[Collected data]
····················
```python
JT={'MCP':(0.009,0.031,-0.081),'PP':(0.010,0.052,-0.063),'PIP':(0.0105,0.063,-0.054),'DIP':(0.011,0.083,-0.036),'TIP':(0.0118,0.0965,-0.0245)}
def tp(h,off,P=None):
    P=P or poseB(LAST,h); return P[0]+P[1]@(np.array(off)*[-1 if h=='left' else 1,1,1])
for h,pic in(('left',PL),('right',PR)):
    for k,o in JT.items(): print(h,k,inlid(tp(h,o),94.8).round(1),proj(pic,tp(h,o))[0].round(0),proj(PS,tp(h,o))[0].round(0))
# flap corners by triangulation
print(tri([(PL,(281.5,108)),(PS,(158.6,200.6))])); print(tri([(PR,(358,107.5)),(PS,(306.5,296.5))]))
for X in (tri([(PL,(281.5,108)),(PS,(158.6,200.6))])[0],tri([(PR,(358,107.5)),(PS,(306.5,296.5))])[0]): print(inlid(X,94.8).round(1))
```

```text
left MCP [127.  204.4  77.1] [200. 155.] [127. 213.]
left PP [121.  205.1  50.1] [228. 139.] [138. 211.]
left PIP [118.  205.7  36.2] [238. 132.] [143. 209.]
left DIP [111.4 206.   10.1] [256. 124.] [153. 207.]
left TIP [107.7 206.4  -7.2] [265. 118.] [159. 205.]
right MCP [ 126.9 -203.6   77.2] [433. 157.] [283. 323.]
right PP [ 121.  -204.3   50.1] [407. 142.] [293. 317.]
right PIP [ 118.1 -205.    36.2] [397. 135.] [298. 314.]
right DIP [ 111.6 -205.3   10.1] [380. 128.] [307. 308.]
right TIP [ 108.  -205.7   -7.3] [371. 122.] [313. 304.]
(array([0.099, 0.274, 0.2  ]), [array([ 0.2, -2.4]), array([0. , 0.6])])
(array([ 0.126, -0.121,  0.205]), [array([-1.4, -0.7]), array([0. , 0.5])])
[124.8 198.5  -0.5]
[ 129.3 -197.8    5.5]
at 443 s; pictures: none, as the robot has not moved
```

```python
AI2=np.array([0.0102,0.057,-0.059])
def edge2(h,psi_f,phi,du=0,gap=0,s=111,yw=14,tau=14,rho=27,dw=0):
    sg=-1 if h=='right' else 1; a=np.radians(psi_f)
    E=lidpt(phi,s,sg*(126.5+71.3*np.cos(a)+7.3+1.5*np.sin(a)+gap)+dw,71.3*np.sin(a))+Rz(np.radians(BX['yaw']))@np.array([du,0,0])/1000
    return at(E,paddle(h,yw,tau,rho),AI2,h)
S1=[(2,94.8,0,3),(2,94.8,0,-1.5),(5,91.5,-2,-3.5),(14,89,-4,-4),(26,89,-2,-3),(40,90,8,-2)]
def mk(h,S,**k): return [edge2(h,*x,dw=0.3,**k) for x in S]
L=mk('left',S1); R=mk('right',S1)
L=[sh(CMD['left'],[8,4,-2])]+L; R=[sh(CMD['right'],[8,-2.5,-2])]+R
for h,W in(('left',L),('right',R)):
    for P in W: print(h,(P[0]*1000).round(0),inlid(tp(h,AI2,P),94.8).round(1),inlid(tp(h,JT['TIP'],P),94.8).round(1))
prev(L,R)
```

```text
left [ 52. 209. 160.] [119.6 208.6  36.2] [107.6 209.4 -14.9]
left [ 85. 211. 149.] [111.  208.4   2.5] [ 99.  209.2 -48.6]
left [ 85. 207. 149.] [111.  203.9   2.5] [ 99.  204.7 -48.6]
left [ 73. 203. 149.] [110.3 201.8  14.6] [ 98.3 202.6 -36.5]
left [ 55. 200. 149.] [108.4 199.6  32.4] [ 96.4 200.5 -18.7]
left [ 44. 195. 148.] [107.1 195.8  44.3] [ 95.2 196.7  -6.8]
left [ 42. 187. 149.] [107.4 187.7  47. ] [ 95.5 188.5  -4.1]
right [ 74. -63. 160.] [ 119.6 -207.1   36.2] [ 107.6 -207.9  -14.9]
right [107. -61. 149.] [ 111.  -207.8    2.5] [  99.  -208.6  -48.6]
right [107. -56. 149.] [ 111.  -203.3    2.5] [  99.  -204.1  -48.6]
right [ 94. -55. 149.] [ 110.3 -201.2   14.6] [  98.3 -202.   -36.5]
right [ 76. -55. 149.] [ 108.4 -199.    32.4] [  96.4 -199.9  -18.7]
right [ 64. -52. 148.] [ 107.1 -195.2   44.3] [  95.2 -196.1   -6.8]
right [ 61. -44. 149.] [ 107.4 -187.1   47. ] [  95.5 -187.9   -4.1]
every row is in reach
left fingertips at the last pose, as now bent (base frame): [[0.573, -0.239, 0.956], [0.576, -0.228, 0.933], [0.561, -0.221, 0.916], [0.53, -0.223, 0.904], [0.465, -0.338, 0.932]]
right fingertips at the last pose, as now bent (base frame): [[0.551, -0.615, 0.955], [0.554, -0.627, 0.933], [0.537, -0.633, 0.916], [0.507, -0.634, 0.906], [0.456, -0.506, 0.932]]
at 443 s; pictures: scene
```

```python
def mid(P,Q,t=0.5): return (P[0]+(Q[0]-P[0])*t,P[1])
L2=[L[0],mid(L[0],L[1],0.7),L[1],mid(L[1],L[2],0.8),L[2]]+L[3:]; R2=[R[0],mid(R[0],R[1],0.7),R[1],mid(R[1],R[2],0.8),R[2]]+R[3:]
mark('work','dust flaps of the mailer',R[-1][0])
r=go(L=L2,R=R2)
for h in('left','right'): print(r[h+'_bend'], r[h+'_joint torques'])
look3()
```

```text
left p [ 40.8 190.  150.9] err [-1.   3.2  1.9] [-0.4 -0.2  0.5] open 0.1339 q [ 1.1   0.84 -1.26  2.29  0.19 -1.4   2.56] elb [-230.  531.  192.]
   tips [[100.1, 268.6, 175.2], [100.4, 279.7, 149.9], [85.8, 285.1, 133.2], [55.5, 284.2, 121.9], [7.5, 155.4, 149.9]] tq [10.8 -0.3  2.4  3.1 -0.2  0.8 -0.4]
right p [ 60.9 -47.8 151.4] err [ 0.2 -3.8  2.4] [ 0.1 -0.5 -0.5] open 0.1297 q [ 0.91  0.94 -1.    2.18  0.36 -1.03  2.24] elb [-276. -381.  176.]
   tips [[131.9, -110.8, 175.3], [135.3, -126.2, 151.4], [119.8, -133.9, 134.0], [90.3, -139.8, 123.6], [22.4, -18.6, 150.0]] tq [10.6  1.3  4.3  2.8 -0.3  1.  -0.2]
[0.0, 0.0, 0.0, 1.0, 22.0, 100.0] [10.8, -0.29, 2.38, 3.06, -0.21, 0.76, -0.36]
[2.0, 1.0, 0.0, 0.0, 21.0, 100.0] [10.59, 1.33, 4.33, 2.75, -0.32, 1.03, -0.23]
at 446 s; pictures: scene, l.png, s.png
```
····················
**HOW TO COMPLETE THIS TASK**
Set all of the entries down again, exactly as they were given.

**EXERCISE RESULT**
```python
JT={'MCP':(0.009,0.031,-0.081),'PP':(0.010,0.052,-0.063),'PIP':(0.0105,0.063,-0.054),'DIP':(0.011,0.083,-0.036),'TIP':(0.0118,0.0965,-0.0245)}
def tp(h,off,P=None):
    P=P or poseB(LAST,h); return P[0]+P[1]@(np.array(off)*[-1 if h=='left' else 1,1,1])
for h,pic in(('left',PL),('right',PR)):
    for k,o in JT.items(): print(h,k,inlid(tp(h,o),94.8).round(1),proj(pic,tp(h,o))[0].round(0),proj(PS,tp(h,o))[0].round(0))
# flap corners by triangulation
print(tri([(PL,(281.5,108)),(PS,(158.6,200.6))])); print(tri([(PR,(358,107.5)),(PS,(306.5,296.5))]))
for X in (tri([(PL,(281.5,108)),(PS,(158.6,200.6))])[0],tri([(PR,(358,107.5)),(PS,(306.5,296.5))])[0]): print(inlid(X,94.8).round(1))
```

```text
left MCP [127.  204.4  77.1] [200. 155.] [127. 213.]
left PP [121.  205.1  50.1] [228. 139.] [138. 211.]
left PIP [118.  205.7  36.2] [238. 132.] [143. 209.]
left DIP [111.4 206.   10.1] [256. 124.] [153. 207.]
left TIP [107.7 206.4  -7.2] [265. 118.] [159. 205.]
right MCP [ 126.9 -203.6   77.2] [433. 157.] [283. 323.]
right PP [ 121.  -204.3   50.1] [407. 142.] [293. 317.]
right PIP [ 118.1 -205.    36.2] [397. 135.] [298. 314.]
right DIP [ 111.6 -205.3   10.1] [380. 128.] [307. 308.]
right TIP [ 108.  -205.7   -7.3] [371. 122.] [313. 304.]
(array([0.099, 0.274, 0.2  ]), [array([ 0.2, -2.4]), array([0. , 0.6])])
(array([ 0.126, -0.121,  0.205]), [array([-1.4, -0.7]), array([0. , 0.5])])
[124.8 198.5  -0.5]
[ 129.3 -197.8    5.5]
at 443 s; pictures: none, as the robot has not moved
```

```python
AI2=np.array([0.0102,0.057,-0.059])
def edge2(h,psi_f,phi,du=0,gap=0,s=111,yw=14,tau=14,rho=27,dw=0):
    sg=-1 if h=='right' else 1; a=np.radians(psi_f)
    E=lidpt(phi,s,sg*(126.5+71.3*np.cos(a)+7.3+1.5*np.sin(a)+gap)+dw,71.3*np.sin(a))+Rz(np.radians(BX['yaw']))@np.array([du,0,0])/1000
    return at(E,paddle(h,yw,tau,rho),AI2,h)
S1=[(2,94.8,0,3),(2,94.8,0,-1.5),(5,91.5,-2,-3.5),(14,89,-4,-4),(26,89,-2,-3),(40,90,8,-2)]
def mk(h,S,**k): return [edge2(h,*x,dw=0.3,**k) for x in S]
L=mk('left',S1); R=mk('right',S1)
L=[sh(CMD['left'],[8,4,-2])]+L; R=[sh(CMD['right'],[8,-2.5,-2])]+R
for h,W in(('left',L),('right',R)):
    for P in W: print(h,(P[0]*1000).round(0),inlid(tp(h,AI2,P),94.8).round(1),inlid(tp(h,JT['TIP'],P),94.8).round(1))
prev(L,R)
```

```text
left [ 52. 209. 160.] [119.6 208.6  36.2] [107.6 209.4 -14.9]
left [ 85. 211. 149.] [111.  208.4   2.5] [ 99.  209.2 -48.6]
left [ 85. 207. 149.] [111.  203.9   2.5] [ 99.  204.7 -48.6]
left [ 73. 203. 149.] [110.3 201.8  14.6] [ 98.3 202.6 -36.5]
left [ 55. 200. 149.] [108.4 199.6  32.4] [ 96.4 200.5 -18.7]
left [ 44. 195. 148.] [107.1 195.8  44.3] [ 95.2 196.7  -6.8]
left [ 42. 187. 149.] [107.4 187.7  47. ] [ 95.5 188.5  -4.1]
right [ 74. -63. 160.] [ 119.6 -207.1   36.2] [ 107.6 -207.9  -14.9]
right [107. -61. 149.] [ 111.  -207.8    2.5] [  99.  -208.6  -48.6]
right [107. -56. 149.] [ 111.  -203.3    2.5] [  99.  -204.1  -48.6]
right [ 94. -55. 149.] [ 110.3 -201.2   14.6] [  98.3 -202.   -36.5]
right [ 76. -55. 149.] [ 108.4 -199.    32.4] [  96.4 -199.9  -18.7]
right [ 64. -52. 148.] [ 107.1 -195.2   44.3] [  95.2 -196.1   -6.8]
right [ 61. -44. 149.] [ 107.4 -187.1   47. ] [  95.5 -187.9   -4.1]
every row is in reach
left fingertips at the last pose, as now bent (base frame): [[0.573, -0.239, 0.956], [0.576, -0.228, 0.933], [0.561, -0.221, 0.916], [0.53, -0.223, 0.904], [0.465, -0.338, 0.932]]
right fingertips at the last pose, as now bent (base frame): [[0.551, -0.615, 0.955], [0.554, -0.627, 0.933], [0.537, -0.633, 0.916], [0.507, -0.634, 0.906], [0.456, -0.506, 0.932]]
at 443 s; pictures: scene
```

```python
def mid(P,Q,t=0.5): return (P[0]+(Q[0]-P[0])*t,P[1])
L2=[L[0],mid(L[0],L[1],0.7),L[1],mid(L[1],L[2],0.8),L[2]]+L[3:]; R2=[R[0],mid(R[0],R[1],0.7),R[1],mid(R[1],R[2],0.8),R[2]]+R[3:]
mark('work','dust flaps of the mailer',R[-1][0])
r=go(L=L2,R=R2)
for h in('left','right'): print(r[h+'_bend'], r[h+'_joint torques'])
look3()
```

```text
left p [ 40.8 190.  150.9] err [-1.   3.2  1.9] [-0.4 -0.2  0.5] open 0.1339 q [ 1.1   0.84 -1.26  2.29  0.19 -1.4   2.56] elb [-230.  531.  192.]
   tips [[100.1, 268.6, 175.2], [100.4, 279.7, 149.9], [85.8, 285.1, 133.2], [55.5, 284.2, 121.9], [7.5, 155.4, 149.9]] tq [10.8 -0.3  2.4  3.1 -0.2  0.8 -0.4]
right p [ 60.9 -47.8 151.4] err [ 0.2 -3.8  2.4] [ 0.1 -0.5 -0.5] open 0.1297 q [ 0.91  0.94 -1.    2.18  0.36 -1.03  2.24] elb [-276. -381.  176.]
   tips [[131.9, -110.8, 175.3], [135.3, -126.2, 151.4], [119.8, -133.9, 134.0], [90.3, -139.8, 123.6], [22.4, -18.6, 150.0]] tq [10.6  1.3  4.3  2.8 -0.3  1.  -0.2]
[0.0, 0.0, 0.0, 1.0, 22.0, 100.0] [10.8, -0.29, 2.38, 3.06, -0.21, 0.76, -0.36]
[2.0, 1.0, 0.0, 0.0, 21.0, 100.0] [10.59, 1.33, 4.33, 2.75, -0.32, 1.03, -0.23]
at 446 s; pictures: scene, l.png, s.png
```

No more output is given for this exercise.